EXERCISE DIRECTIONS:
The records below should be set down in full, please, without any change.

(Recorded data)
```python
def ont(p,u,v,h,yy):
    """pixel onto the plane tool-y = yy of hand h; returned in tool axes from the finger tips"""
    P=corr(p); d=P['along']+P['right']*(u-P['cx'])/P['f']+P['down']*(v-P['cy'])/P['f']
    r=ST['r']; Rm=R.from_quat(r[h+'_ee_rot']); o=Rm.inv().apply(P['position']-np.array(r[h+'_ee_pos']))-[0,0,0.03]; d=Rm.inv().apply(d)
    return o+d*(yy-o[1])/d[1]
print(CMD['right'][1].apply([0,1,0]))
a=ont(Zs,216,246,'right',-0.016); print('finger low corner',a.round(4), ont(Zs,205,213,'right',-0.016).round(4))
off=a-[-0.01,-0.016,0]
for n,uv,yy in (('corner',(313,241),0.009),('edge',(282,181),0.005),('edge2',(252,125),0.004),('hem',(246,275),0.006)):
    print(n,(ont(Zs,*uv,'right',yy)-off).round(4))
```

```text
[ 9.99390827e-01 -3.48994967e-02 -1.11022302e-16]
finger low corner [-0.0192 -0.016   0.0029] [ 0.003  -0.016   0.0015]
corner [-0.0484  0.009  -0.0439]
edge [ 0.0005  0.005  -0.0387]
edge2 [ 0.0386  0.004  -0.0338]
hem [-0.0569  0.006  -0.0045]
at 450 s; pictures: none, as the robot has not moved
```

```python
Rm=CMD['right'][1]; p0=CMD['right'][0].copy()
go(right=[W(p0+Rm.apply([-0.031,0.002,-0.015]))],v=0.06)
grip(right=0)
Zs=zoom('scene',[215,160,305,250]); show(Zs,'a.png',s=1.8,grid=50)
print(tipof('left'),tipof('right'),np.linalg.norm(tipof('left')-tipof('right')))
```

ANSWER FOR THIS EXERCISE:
```python
def ont(p,u,v,h,yy):
    """pixel onto the plane tool-y = yy of hand h; returned in tool axes from the finger tips"""
    P=corr(p); d=P['along']+P['right']*(u-P['cx'])/P['f']+P['down']*(v-P['cy'])/P['f']
    r=ST['r']; Rm=R.from_quat(r[h+'_ee_rot']); o=Rm.inv().apply(P['position']-np.array(r[h+'_ee_pos']))-[0,0,0.03]; d=Rm.inv().apply(d)
    return o+d*(yy-o[1])/d[1]
print(CMD['right'][1].apply([0,1,0]))
a=ont(Zs,216,246,'right',-0.016); print('finger low corner',a.round(4), ont(Zs,205,213,'right',-0.016).round(4))
off=a-[-0.01,-0.016,0]
for n,uv,yy in (('corner',(313,241),0.009),('edge',(282,181),0.005),('edge2',(252,125),0.004),('hem',(246,275),0.006)):
    print(n,(ont(Zs,*uv,'right',yy)-off).round(4))
```

```text
[ 9.99390827e-01 -3.48994967e-02 -1.11022302e-16]
finger low corner [-0.0192 -0.016   0.0029] [ 0.003  -0.016   0.0015]
corner [-0.0484  0.009  -0.0439]
edge [ 0.0005  0.005  -0.0387]
edge2 [ 0.0386  0.004  -0.0338]
hem [-0.0569  0.006  -0.0045]
at 450 s; pictures: none, as the robot has not moved
```

```python
Rm=CMD['right'][1]; p0=CMD['right'][0].copy()
go(right=[W(p0+Rm.apply([-0.031,0.002,-0.015]))],v=0.06)
grip(right=0)
Zs=zoom('scene',[215,160,305,250]); show(Zs,'a.png',s=1.8,grid=50)
print(tipof('left'),tipof('right'),np.linalg.norm(tipof('left')-tipof('right')))
```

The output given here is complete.